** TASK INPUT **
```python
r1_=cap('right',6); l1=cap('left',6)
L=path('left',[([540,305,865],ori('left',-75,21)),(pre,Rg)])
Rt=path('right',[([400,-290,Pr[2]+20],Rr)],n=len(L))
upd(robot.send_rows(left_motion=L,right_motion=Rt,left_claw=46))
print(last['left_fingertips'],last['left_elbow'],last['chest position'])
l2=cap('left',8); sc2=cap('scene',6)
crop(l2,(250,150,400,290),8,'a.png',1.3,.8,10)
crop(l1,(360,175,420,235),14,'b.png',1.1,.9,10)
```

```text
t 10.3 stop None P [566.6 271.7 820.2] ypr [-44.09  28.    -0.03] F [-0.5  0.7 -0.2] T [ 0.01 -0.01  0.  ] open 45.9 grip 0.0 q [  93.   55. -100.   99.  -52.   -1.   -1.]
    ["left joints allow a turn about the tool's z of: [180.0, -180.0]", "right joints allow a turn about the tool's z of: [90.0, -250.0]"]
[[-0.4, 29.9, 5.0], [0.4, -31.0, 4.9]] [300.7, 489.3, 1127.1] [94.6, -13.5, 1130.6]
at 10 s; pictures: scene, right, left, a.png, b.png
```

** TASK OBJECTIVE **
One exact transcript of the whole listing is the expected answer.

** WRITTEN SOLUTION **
```python
r1_=cap('right',6); l1=cap('left',6)
L=path('left',[([540,305,865],ori('left',-75,21)),(pre,Rg)])
Rt=path('right',[([400,-290,Pr[2]+20],Rr)],n=len(L))
upd(robot.send_rows(left_motion=L,right_motion=Rt,left_claw=46))
print(last['left_fingertips'],last['left_elbow'],last['chest position'])
l2=cap('left',8); sc2=cap('scene',6)
crop(l2,(250,150,400,290),8,'a.png',1.3,.8,10)
crop(l1,(360,175,420,235),14,'b.png',1.1,.9,10)
```

```text
t 10.3 stop None P [566.6 271.7 820.2] ypr [-44.09  28.    -0.03] F [-0.5  0.7 -0.2] T [ 0.01 -0.01  0.  ] open 45.9 grip 0.0 q [  93.   55. -100.   99.  -52.   -1.   -1.]
    ["left joints allow a turn about the tool's z of: [180.0, -180.0]", "right joints allow a turn about the tool's z of: [90.0, -250.0]"]
[[-0.4, 29.9, 5.0], [0.4, -31.0, 4.9]] [300.7, 489.3, 1127.1] [94.6, -13.5, 1130.6]
at 10 s; pictures: scene, right, left, a.png, b.png
```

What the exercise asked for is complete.